So it’s lightweight, cheap, practical – just about perfect, right? Well, almost. The biggest downside to the RX-8 is the members of its online community, who after reading my previous paragraph are all staring at their computer screens with beet-red faces and steam coming out of their ears like some kind of possibly racially-insensitive Warner Bros. cartoon character.
Yes, Yosemite Sam, please tell me about the Wankel’s superior power production per unit displacement while ignoring the words “Apex” and “Seals”.
Seriously – if you’ve ever wanted to roll your eyes so hard they risk falling out of the back of your head, read some threads about how we should actually expect the Renesis to be unreliable because it’s a highly tuned engine that’s perfect from the factory and common engine failures before 100,000 miles are a given from something this highly tuned, that revs to 9000rpm, and makes this much power *cough S2000 cough*. And then they’ll go on about its perfect weight balance and how they empty their pockets before driving because the weight of a cell phone and $0.48 in change would ruin that sublime balance and wreck the divine handling characteristics of the RX-8. Wait you want to put a DIFFERENT ENGINE IN THERE? You want to add A HUNDRED POUNDS TO THE FRONT OF THE CAR? BARBARIAN! HEATHEN! INFIDEL!
Sorry, give me a minute to find my eyes somewhere on the floor behind me, it may take a while because of my missing eyes. Also it’s weird how no one on the RX-8 boards complains about the 100+ pounds added when installing a turbo kit and intercooler and how that devastates the car. Just some food for thought.

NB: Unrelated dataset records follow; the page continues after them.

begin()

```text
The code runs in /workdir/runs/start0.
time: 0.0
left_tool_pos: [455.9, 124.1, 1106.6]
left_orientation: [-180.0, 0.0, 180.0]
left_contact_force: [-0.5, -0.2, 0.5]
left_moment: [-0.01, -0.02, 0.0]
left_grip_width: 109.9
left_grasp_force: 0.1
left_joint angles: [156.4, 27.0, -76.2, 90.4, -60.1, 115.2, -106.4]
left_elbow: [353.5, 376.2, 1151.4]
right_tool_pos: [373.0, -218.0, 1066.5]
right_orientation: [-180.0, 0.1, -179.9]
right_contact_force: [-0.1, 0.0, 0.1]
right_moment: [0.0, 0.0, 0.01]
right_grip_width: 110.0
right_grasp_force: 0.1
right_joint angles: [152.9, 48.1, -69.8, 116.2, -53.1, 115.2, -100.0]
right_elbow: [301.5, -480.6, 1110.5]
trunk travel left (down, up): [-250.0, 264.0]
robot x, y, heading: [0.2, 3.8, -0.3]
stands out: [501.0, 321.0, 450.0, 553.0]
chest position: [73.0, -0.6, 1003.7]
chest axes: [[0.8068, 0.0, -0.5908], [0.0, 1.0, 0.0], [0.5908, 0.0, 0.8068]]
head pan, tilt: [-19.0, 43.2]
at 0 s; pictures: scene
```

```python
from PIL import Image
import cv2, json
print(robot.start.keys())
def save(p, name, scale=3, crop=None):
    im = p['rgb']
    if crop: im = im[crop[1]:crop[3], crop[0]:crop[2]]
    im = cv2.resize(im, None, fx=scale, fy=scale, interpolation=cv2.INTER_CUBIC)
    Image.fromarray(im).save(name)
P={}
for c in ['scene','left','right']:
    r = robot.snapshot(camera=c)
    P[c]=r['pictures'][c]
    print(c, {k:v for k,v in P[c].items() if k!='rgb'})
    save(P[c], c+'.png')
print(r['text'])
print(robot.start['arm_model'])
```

ANYWHOODLES, the RX-8 was on my shortlist. Also on my shortlist – a Mercedes C-Class wagon, preferably the W203 generation which existed from 2000-2007. Not exactly a featherweight at ~3400lbs., it’s still on par with an SN-95 Mustang. I think it’s on the verge of a so-uncool-it’s-cool renaissance much like the 900-series Volvo wagons saw a few years ago, when hipsters realized they could house an entire free-range organic non-GMO CSA plot in back while simultaneously being somehow ironic about it and started buying up all of the old Volvos they could find.
This wagon is just about perfect: available in RWD form, fully capable of handling baby, home improvement, and daily driver duties, and the thought of this wagon emitting a loud-but-not-quite-obnoxious V8 roar tickles me in a way that usually only happens on Wednesday nights when I’m down to just my socks.
That’s why they’re called business socks.
The other bonus is that this model suffers from a severe (and aptly-named) case of It’s-Not-The-Newest-Model-Mercedes-Depreciation. Original MSRP was around $38,000 ($50,000 in 2015 dollars), but examples in perfect shape with just enough miles to scare away the weak at heart (or weak at wallet) can easily be found for under $5000 all day. Its biggest downside is complication – every system on the car is integrated, keyed to the car’s VIN, and designed to trigger eight million warning lights if any signal seems erratic, any system fails, or if a flea sneezes in Argentina. The car must then be taken to the dealer to have its warning lights reset at a cost of the GDP of Argentina only to repeat the process when the secondary air inlet backup vent indicator cooler motor drive sensor flap button fails the next week. Sure, at its core a car is a hulk of metal on wheels and can be forced to move irrespective of whether or not the body computers are happy, but if I’m going to live with it day to day, I want to stare at warning lights and deal with non-functional climate control about as much as I want to diagnose a failing secondary air inlet backup vent indicator cooler motor drive sensor flap button. Still, SHORTLIST.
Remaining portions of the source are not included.